Although the spin lock can obtain the lock fastest, it consumes a lot of CPU (because the CPU idling quickly during spin). If the current lock competition is very fierce, for example, 50 threads compete for a lock, 1 thread competes for it, and the other 49 are waiting. With so many threads spinning and idling, the CPU consumption is very high. In this case, change the lock strategy and upgrade it to a heavyweight lock, allowing other threads to block and wait in the kernel (this means that the thread has to temporarily give up CPU resources and the kernel will perform subsequent scheduling).

(PS: Current mainstream operating systems such as Windows and Linux have high scheduling overhead. The system does not promise to complete the specified scheduling within xx time. In extreme cases, the scheduling overhead may be very large.

But there is another real-time operating system (such as vxworks), which can complete task scheduling at a lower cost, but sacrifices more other functions. It is used in special fields such as rocket launches where time accuracy is relatively high. )

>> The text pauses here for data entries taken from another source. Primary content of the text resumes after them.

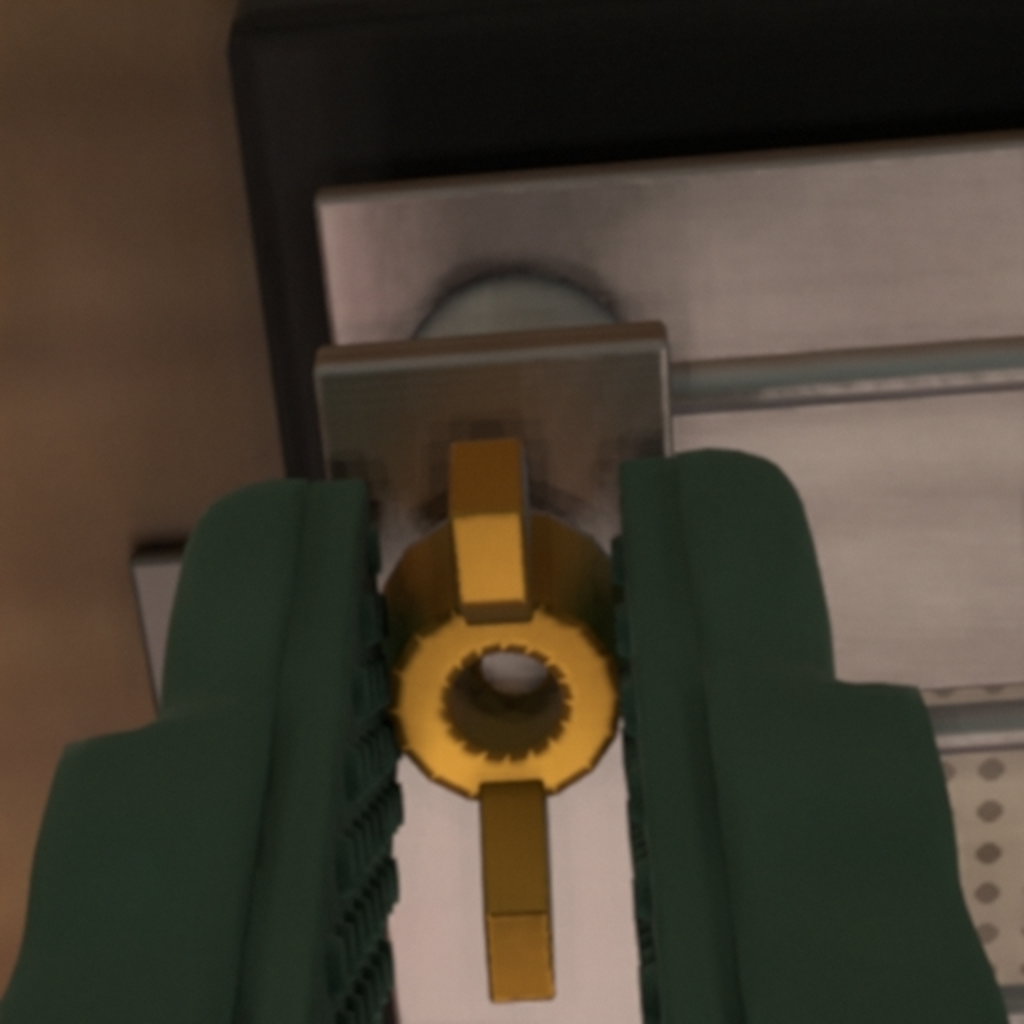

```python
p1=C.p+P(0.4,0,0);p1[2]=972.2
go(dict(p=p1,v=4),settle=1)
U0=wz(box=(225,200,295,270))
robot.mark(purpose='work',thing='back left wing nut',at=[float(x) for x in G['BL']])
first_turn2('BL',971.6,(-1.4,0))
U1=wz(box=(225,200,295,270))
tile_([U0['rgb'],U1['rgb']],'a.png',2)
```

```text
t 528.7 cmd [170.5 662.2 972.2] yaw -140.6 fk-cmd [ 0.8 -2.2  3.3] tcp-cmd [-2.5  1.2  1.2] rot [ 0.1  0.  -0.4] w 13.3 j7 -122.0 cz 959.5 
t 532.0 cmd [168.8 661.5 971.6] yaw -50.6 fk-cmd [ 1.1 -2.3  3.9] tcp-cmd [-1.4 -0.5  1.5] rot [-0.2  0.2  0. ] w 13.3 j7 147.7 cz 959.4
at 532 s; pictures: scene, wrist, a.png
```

If the competition becomes more intense, the spin cannot quickly acquire the lock state. It will expand into a heavyweight lock.

The heavyweight lock here refers to the mutex provided by the kernel.

  1. When a thread performs a locking operation, it first enters the kernel state.
  2. Determine whether the current lock is already occupied by another thread in kernel mode.
  3. If the lock is not occupied, the locking is successful and the user mode is switched back to the user mode.
  4. If the lock is occupied, the lock fails. At this time, the thread enters the lock waiting queue and hangs, waiting to be awakened by the operating system.
  5. After a series of "vicissitudes of life", the lock was finally released by other threads. At this time, the operating system also remembered the suspended thread, so it woke up the thread and let it try to reacquire the lock.

2. Lock elimination

Lock elimination is also a manifestation of "unnecessary, no locking". Different from lock upgrade, lock upgrade is an optimization method made by the JVM during the running phase of the program. Lock elimination is an optimization method during the program compilation stage. The compiler and JVM will detect whether the current code is executed in multiple threads or whether locking is necessary. If it is unnecessary but the lock is written, the lock will be automatically removed during the compilation process.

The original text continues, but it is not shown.